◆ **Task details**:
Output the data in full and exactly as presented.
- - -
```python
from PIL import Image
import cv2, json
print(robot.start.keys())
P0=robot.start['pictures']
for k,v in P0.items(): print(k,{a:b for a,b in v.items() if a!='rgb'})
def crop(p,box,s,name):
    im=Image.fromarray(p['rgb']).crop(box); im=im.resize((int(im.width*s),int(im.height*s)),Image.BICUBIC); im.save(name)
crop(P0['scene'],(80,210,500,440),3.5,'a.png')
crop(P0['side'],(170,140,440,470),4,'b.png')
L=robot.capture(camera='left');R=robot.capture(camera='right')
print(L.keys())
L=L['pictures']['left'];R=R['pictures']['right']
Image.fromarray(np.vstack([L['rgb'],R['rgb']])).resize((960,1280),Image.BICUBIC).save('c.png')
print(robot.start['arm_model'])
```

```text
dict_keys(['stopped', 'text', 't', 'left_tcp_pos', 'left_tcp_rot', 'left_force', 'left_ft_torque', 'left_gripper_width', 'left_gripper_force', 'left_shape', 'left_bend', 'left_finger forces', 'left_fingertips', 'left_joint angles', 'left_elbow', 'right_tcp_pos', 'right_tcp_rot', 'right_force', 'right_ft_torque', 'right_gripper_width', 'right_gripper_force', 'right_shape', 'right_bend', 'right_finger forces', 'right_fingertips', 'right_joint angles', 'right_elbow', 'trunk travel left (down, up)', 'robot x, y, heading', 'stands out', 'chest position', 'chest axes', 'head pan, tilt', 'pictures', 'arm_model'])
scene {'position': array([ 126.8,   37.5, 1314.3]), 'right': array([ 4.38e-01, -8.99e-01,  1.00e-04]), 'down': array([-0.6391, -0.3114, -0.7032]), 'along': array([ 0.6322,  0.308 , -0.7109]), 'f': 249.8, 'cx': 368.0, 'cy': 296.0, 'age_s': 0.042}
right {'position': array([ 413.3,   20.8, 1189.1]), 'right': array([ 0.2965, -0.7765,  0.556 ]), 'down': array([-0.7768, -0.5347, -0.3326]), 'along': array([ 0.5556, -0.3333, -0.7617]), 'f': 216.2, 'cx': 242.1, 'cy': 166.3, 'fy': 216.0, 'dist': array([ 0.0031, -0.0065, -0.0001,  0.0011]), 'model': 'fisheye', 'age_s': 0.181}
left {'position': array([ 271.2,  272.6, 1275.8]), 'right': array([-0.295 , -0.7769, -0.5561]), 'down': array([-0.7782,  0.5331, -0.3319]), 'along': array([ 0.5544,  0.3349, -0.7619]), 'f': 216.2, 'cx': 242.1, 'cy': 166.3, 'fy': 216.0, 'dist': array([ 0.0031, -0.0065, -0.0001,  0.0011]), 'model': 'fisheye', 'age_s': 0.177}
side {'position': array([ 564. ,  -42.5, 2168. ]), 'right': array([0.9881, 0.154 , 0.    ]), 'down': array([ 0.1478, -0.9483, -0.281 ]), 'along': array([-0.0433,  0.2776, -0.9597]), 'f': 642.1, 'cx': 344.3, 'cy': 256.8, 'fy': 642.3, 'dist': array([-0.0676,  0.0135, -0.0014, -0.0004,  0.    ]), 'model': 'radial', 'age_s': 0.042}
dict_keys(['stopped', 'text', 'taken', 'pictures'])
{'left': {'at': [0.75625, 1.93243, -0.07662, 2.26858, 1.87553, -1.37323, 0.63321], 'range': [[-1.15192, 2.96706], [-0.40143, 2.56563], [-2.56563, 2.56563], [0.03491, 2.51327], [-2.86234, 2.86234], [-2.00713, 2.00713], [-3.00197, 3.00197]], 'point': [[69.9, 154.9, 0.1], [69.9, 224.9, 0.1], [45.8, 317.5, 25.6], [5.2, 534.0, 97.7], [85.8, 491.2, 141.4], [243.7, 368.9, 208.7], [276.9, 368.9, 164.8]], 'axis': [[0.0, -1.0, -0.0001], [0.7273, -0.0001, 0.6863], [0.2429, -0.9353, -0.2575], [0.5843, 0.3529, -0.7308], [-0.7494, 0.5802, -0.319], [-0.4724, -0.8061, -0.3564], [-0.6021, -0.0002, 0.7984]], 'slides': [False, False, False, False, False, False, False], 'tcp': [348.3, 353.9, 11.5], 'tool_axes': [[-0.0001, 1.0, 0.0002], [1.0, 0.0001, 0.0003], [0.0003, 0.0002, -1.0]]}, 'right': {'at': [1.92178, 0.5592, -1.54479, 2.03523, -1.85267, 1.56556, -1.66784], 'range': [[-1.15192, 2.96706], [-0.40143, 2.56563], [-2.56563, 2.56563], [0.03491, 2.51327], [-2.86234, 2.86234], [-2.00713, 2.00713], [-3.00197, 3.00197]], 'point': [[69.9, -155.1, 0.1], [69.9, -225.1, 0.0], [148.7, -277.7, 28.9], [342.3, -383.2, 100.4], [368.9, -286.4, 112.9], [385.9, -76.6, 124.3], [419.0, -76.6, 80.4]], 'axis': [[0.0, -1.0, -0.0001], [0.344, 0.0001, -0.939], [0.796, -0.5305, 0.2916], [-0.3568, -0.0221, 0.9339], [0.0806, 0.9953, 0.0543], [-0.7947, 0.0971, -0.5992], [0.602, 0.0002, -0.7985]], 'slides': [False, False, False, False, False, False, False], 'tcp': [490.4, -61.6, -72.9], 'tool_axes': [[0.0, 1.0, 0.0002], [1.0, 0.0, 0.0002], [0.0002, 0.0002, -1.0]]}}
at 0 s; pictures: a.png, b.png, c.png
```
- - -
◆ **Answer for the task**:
```python
from PIL import Image
import cv2, json
print(robot.start.keys())
P0=robot.start['pictures']
for k,v in P0.items(): print(k,{a:b for a,b in v.items() if a!='rgb'})
def crop(p,box,s,name):
    im=Image.fromarray(p['rgb']).crop(box); im=im.resize((int(im.width*s),int(im.height*s)),Image.BICUBIC); im.save(name)
crop(P0['scene'],(80,210,500,440),3.5,'a.png')
crop(P0['side'],(170,140,440,470),4,'b.png')
L=robot.capture(camera='left');R=robot.capture(camera='right')
print(L.keys())
L=L['pictures']['left'];R=R['pictures']['right']
Image.fromarray(np.vstack([L['rgb'],R['rgb']])).resize((960,1280),Image.BICUBIC).save('c.png')
print(robot.start['arm_model'])
```

```text
dict_keys(['stopped', 'text', 't', 'left_tcp_pos', 'left_tcp_rot', 'left_force', 'left_ft_torque', 'left_gripper_width', 'left_gripper_force', 'left_shape', 'left_bend', 'left_finger forces', 'left_fingertips', 'left_joint angles', 'left_elbow', 'right_tcp_pos', 'right_tcp_rot', 'right_force', 'right_ft_torque', 'right_gripper_width', 'right_gripper_force', 'right_shape', 'right_bend', 'right_finger forces', 'right_fingertips', 'right_joint angles', 'right_elbow', 'trunk travel left (down, up)', 'robot x, y, heading', 'stands out', 'chest position', 'chest axes', 'head pan, tilt', 'pictures', 'arm_model'])
scene {'position': array([ 126.8,   37.5, 1314.3]), 'right': array([ 4.38e-01, -8.99e-01,  1.00e-04]), 'down': array([-0.6391, -0.3114, -0.7032]), 'along': array([ 0.6322,  0.308 , -0.7109]), 'f': 249.8, 'cx': 368.0, 'cy': 296.0, 'age_s': 0.042}
right {'position': array([ 413.3,   20.8, 1189.1]), 'right': array([ 0.2965, -0.7765,  0.556 ]), 'down': array([-0.7768, -0.5347, -0.3326]), 'along': array([ 0.5556, -0.3333, -0.7617]), 'f': 216.2, 'cx': 242.1, 'cy': 166.3, 'fy': 216.0, 'dist': array([ 0.0031, -0.0065, -0.0001,  0.0011]), 'model': 'fisheye', 'age_s': 0.181}
left {'position': array([ 271.2,  272.6, 1275.8]), 'right': array([-0.295 , -0.7769, -0.5561]), 'down': array([-0.7782,  0.5331, -0.3319]), 'along': array([ 0.5544,  0.3349, -0.7619]), 'f': 216.2, 'cx': 242.1, 'cy': 166.3, 'fy': 216.0, 'dist': array([ 0.0031, -0.0065, -0.0001,  0.0011]), 'model': 'fisheye', 'age_s': 0.177}
side {'position': array([ 564. ,  -42.5, 2168. ]), 'right': array([0.9881, 0.154 , 0.    ]), 'down': array([ 0.1478, -0.9483, -0.281 ]), 'along': array([-0.0433,  0.2776, -0.9597]), 'f': 642.1, 'cx': 344.3, 'cy': 256.8, 'fy': 642.3, 'dist': array([-0.0676,  0.0135, -0.0014, -0.0004,  0.    ]), 'model': 'radial', 'age_s': 0.042}
dict_keys(['stopped', 'text', 'taken', 'pictures'])
{'left': {'at': [0.75625, 1.93243, -0.07662, 2.26858, 1.87553, -1.37323, 0.63321], 'range': [[-1.15192, 2.96706], [-0.40143, 2.56563], [-2.56563, 2.56563], [0.03491, 2.51327], [-2.86234, 2.86234], [-2.00713, 2.00713], [-3.00197, 3.00197]], 'point': [[69.9, 154.9, 0.1], [69.9, 224.9, 0.1], [45.8, 317.5, 25.6], [5.2, 534.0, 97.7], [85.8, 491.2, 141.4], [243.7, 368.9, 208.7], [276.9, 368.9, 164.8]], 'axis': [[0.0, -1.0, -0.0001], [0.7273, -0.0001, 0.6863], [0.2429, -0.9353, -0.2575], [0.5843, 0.3529, -0.7308], [-0.7494, 0.5802, -0.319], [-0.4724, -0.8061, -0.3564], [-0.6021, -0.0002, 0.7984]], 'slides': [False, False, False, False, False, False, False], 'tcp': [348.3, 353.9, 11.5], 'tool_axes': [[-0.0001, 1.0, 0.0002], [1.0, 0.0001, 0.0003], [0.0003, 0.0002, -1.0]]}, 'right': {'at': [1.92178, 0.5592, -1.54479, 2.03523, -1.85267, 1.56556, -1.66784], 'range': [[-1.15192, 2.96706], [-0.40143, 2.56563], [-2.56563, 2.56563], [0.03491, 2.51327], [-2.86234, 2.86234], [-2.00713, 2.00713], [-3.00197, 3.00197]], 'point': [[69.9, -155.1, 0.1], [69.9, -225.1, 0.0], [148.7, -277.7, 28.9], [342.3, -383.2, 100.4], [368.9, -286.4, 112.9], [385.9, -76.6, 124.3], [419.0, -76.6, 80.4]], 'axis': [[0.0, -1.0, -0.0001], [0.344, 0.0001, -0.939], [0.796, -0.5305, 0.2916], [-0.3568, -0.0221, 0.9339], [0.0806, 0.9953, 0.0543], [-0.7947, 0.0971, -0.5992], [0.602, 0.0002, -0.7985]], 'slides': [False, False, False, False, False, False, False], 'tcp': [490.4, -61.6, -72.9], 'tool_axes': [[0.0, 1.0, 0.0002], [1.0, 0.0, 0.0002], [0.0002, 0.0002, -1.0]]}}
at 0 s; pictures: a.png, b.png, c.png
```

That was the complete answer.